Apple’s Waning “Wow! Factor”

OK, the announcement of Apple’s iPhone was cool, right? Who doesn’t want to have one? You can go see the photo gallery of Macworld attendees crowding around the exhibit case to get a up-close look at one, but as Emperor Kuzko would say, “no touchy”. I agree, as Steve Jobs said, that this phone will push the mobile phone industry lightyears forward. You will see a rush to market of similar knock-offs like we have seen with the Motorola RAZOR and SLVR.
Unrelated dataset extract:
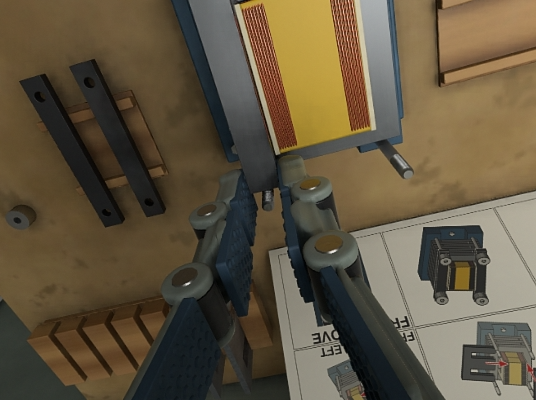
Apples new iPhone.The iPhone interface will set new standards, and why not? It is truly tactile technology with an amazingly designed UI. Yet, for me and many others, here is where the “Wow-Factor” will wane: price tag, memory, and battery life.

Losing Proposition
Shortly after Steve Jobs re-took the helm of Apple, I attended a laptop focus group. Some of the usual questions were the topic of discussion: What size do you like best? What weight is most comfortable lugging around? What features would you want? How much memory and speed would you need? And…how much are you willing to pay for all this? About a year later, Apple released the 12″ white iBook, and you know what? I bought one. The size, the features, the Mhz, and the price were right. This was followed, not long after, by the 12″ PowerBook. Sweet! It seemed, Apple was learning new lessons and willing to meet the consumer with a better price.

Not so with the iPhone–over $600 (w/ tax) for an 8GB model! I have a 60GB video iPod that is about 2/3 full and I do not have all my photos, or videos, or podcasts on it. Combined, my Blackberry and iPod are comprarable in price to the iPhone, but I am not going to trade in my iPod and phone to lose 52GB.

Although minor in comparison, the battery life is another issue. My iPod gets over 18 hours of battery life while my phone has 4-5 hours talk time. According to Apple, the iPhone has 16 hours music playing and 5 hours talk time.

Is the iPhone a revolutionary new phone? You bet it is. Will there be early adopters? Sure, for those with the disposable income, but what about the average comsumer, like me? We’ll watch from the fence and, like so many other hardware newcomers, we will adopt it after the bugs get worked out and price drops.